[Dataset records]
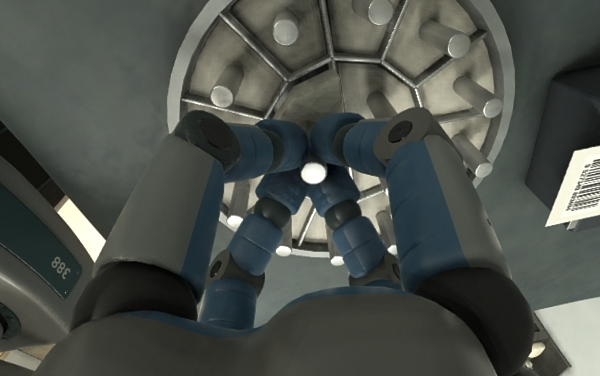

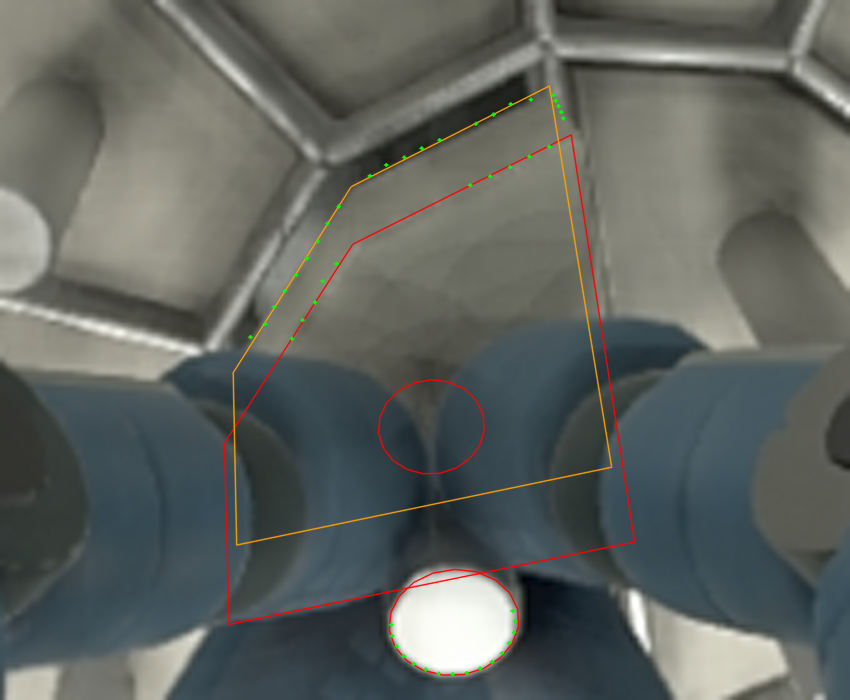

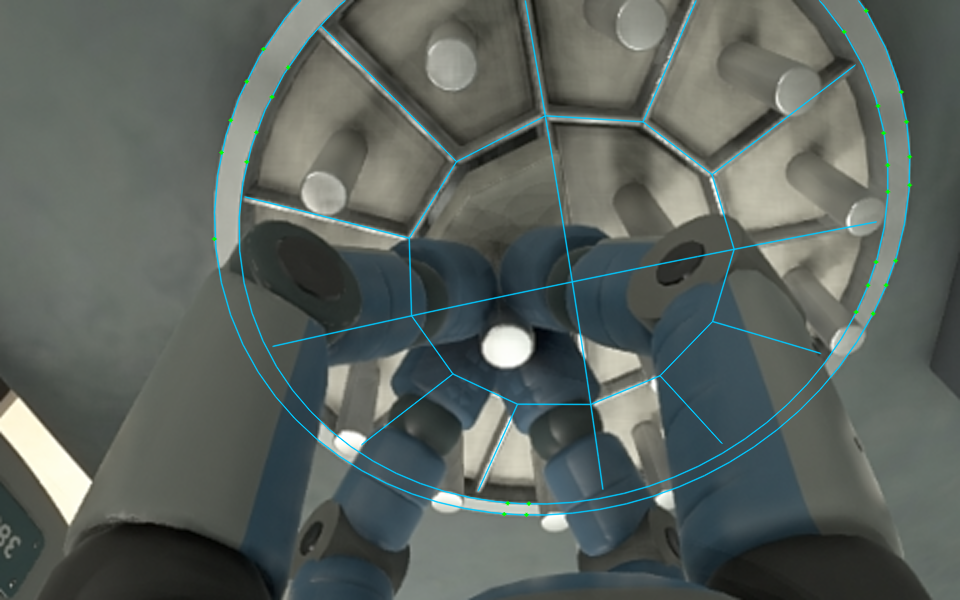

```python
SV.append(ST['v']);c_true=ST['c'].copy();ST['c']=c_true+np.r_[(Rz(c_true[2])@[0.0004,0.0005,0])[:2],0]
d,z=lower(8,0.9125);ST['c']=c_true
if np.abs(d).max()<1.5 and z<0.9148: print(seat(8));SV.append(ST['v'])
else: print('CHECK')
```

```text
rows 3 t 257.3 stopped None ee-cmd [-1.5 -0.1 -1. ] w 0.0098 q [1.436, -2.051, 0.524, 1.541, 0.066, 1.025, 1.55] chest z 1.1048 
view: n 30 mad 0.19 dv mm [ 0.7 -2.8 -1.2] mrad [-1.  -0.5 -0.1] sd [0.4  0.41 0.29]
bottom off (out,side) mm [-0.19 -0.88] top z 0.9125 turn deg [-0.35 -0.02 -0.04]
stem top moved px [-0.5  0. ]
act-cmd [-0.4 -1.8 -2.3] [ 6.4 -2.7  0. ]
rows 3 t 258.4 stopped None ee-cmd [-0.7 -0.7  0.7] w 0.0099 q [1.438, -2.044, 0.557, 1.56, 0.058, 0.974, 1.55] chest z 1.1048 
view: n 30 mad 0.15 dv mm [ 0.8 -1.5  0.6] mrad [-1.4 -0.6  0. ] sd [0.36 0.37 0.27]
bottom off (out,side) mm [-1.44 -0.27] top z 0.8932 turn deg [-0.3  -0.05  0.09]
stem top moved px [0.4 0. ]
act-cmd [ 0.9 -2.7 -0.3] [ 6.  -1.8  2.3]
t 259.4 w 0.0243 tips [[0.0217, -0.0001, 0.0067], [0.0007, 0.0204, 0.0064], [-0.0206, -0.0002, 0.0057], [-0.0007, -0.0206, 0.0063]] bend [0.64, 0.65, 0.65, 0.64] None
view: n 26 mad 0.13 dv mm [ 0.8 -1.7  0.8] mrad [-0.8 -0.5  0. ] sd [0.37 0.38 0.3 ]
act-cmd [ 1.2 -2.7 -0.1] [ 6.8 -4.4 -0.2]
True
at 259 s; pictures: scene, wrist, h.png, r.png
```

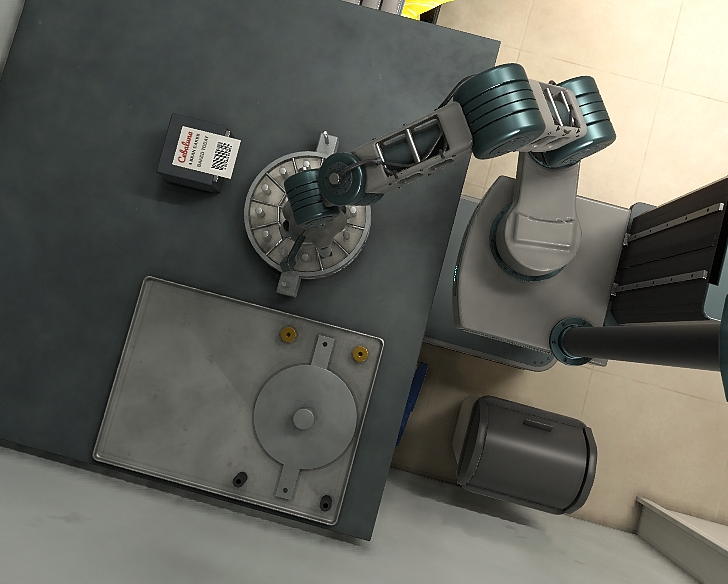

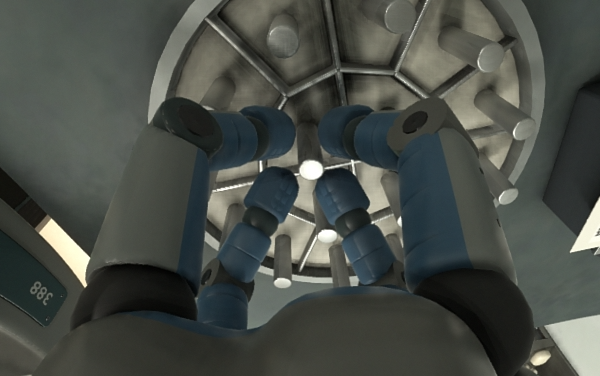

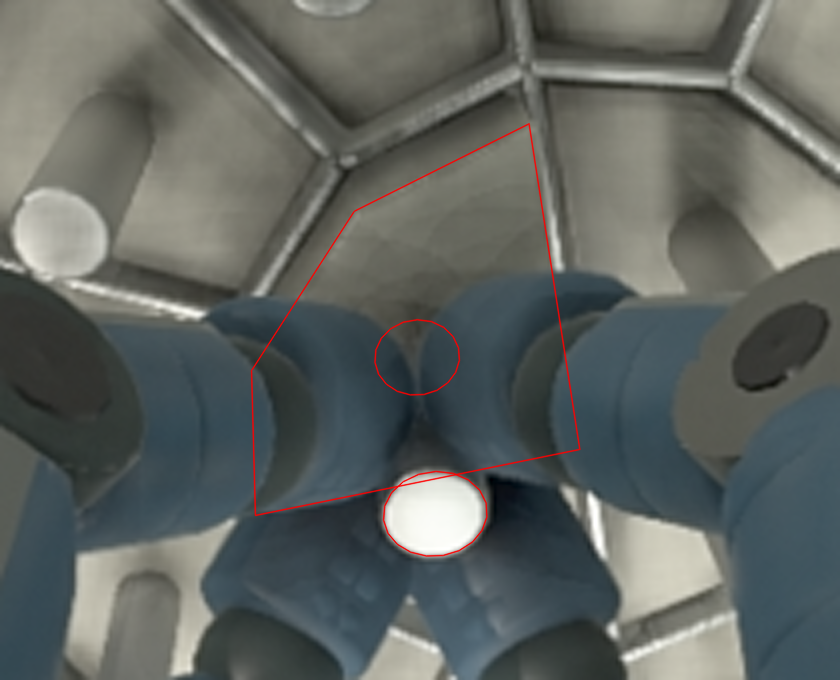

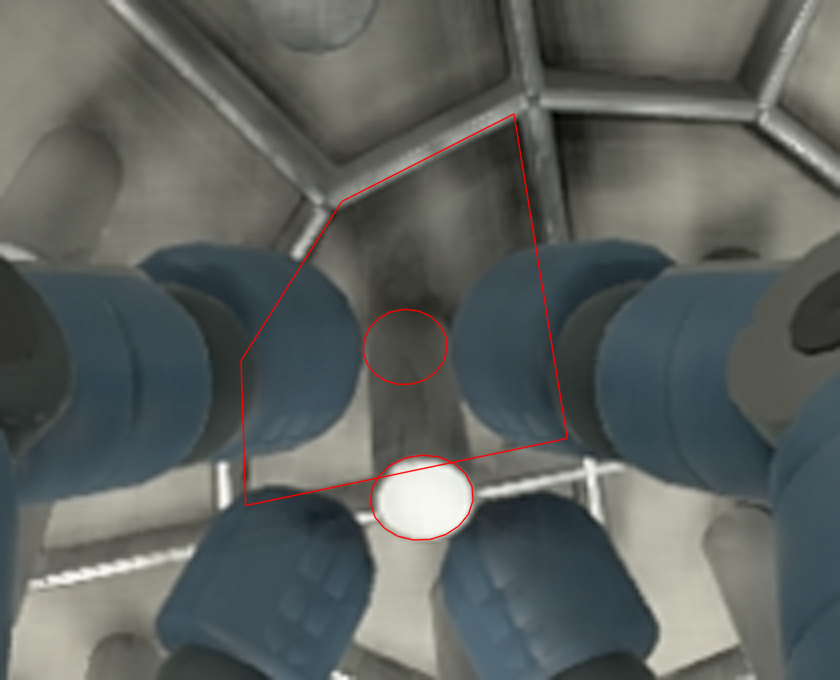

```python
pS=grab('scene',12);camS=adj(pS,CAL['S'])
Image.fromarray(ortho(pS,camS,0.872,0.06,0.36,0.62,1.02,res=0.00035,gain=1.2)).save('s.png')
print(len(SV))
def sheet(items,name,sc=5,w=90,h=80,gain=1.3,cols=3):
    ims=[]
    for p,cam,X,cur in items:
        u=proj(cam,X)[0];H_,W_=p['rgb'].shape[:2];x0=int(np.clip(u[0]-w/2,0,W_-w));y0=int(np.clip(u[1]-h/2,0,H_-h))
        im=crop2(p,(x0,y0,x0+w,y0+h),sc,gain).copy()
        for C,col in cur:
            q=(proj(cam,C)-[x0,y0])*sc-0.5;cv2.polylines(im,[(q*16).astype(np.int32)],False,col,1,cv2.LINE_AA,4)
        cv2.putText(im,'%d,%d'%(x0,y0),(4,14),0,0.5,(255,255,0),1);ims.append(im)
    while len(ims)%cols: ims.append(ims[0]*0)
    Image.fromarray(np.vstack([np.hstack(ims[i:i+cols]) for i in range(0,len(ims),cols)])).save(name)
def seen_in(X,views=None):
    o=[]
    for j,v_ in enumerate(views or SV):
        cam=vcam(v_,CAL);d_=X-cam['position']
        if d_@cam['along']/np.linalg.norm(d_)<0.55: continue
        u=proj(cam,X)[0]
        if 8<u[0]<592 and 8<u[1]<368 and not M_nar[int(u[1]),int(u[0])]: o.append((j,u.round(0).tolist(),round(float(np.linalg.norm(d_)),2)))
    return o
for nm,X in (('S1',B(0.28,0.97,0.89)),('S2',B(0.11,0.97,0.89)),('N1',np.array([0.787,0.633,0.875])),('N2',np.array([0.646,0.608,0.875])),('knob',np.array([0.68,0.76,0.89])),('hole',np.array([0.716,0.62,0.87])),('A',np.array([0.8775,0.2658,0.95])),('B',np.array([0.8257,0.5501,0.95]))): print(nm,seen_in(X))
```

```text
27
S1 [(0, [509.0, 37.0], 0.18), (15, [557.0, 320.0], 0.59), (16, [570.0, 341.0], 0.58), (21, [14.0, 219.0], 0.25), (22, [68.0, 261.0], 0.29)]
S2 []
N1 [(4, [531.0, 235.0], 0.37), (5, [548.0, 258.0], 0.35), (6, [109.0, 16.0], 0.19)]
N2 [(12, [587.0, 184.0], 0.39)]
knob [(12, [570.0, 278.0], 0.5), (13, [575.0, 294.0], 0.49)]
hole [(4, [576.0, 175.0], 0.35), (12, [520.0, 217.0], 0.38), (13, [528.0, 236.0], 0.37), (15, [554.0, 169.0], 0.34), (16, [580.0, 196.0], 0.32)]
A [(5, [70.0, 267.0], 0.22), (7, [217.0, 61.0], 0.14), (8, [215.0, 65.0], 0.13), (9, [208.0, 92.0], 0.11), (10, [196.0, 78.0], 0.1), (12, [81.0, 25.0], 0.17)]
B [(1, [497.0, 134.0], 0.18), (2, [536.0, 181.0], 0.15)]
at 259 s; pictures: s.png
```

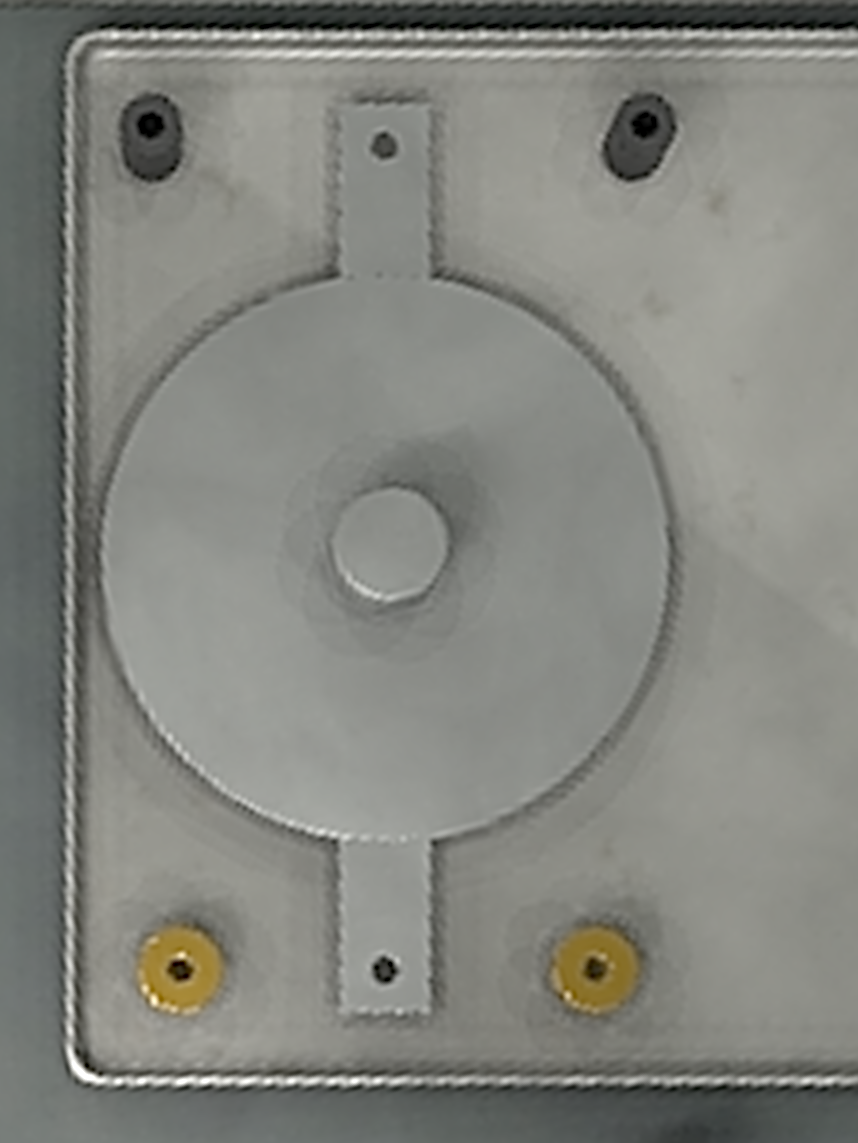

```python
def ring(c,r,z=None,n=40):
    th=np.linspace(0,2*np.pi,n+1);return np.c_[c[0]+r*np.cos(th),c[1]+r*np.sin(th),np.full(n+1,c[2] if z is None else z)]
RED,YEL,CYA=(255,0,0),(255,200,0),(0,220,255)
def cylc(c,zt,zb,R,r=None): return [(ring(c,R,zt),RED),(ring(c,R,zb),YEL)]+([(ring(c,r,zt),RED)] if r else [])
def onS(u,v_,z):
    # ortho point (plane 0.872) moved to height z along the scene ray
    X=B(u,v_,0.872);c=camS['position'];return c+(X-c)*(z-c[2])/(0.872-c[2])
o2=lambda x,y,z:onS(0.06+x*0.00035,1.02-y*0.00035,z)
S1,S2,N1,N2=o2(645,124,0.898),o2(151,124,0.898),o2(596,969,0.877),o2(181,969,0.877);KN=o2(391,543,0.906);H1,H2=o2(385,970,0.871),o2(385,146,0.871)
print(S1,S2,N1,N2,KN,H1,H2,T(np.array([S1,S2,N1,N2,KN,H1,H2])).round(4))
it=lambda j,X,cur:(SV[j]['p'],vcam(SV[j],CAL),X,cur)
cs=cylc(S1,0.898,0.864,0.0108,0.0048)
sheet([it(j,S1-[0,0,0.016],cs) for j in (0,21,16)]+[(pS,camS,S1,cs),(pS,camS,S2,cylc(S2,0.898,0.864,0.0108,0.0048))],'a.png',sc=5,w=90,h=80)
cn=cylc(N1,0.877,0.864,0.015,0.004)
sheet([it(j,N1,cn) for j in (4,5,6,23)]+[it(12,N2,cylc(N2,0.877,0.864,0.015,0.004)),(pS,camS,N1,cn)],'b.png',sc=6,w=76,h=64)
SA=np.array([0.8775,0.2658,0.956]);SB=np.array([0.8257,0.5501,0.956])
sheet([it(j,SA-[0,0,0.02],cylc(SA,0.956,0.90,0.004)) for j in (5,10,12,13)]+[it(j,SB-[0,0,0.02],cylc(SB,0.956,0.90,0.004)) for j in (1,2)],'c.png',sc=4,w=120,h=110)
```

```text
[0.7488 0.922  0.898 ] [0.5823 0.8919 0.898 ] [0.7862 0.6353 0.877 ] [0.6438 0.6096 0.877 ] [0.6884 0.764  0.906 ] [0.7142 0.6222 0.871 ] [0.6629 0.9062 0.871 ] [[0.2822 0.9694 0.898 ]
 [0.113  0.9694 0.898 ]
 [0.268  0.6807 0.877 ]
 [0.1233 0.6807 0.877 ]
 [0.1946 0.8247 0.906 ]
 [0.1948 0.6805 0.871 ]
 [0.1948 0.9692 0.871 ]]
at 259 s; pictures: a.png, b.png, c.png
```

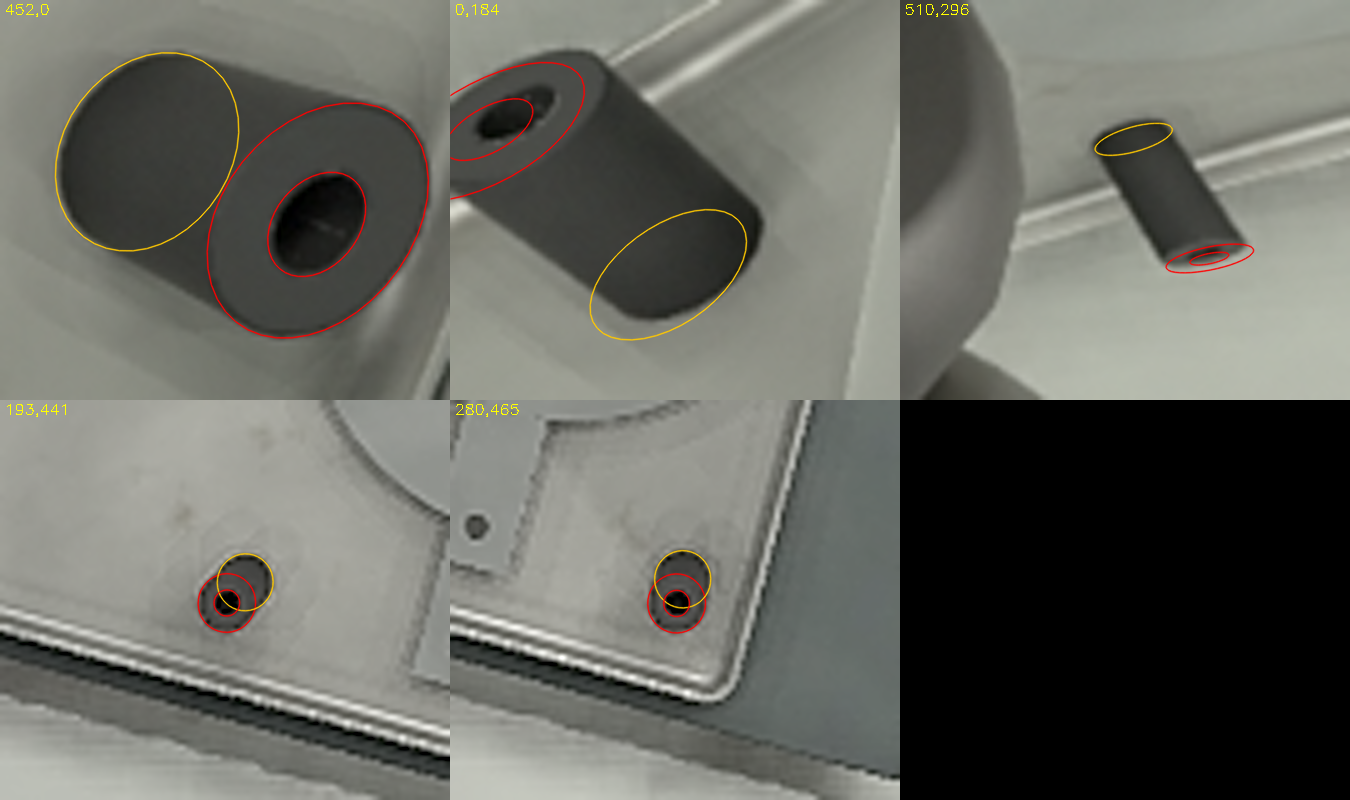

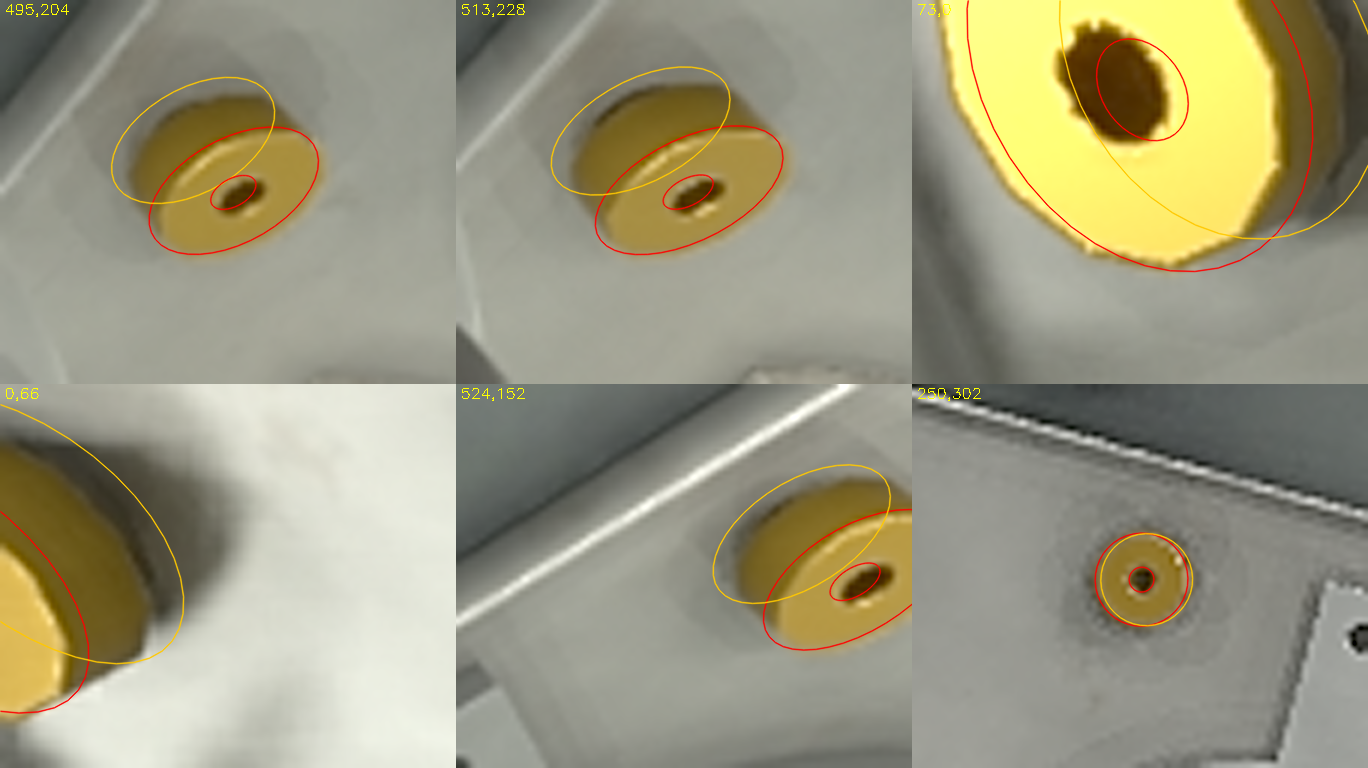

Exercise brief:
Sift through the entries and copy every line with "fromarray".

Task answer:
Image.fromarray(ortho(pS,camS,0.872,0.06,0.36,0.62,1.02,res=0.00035,gain=1.2)).save('s.png')
    Image.fromarray(np.vstack([np.hstack(ims[i:i+cols]) for i in range(0,len(ims),cols)])).save(name)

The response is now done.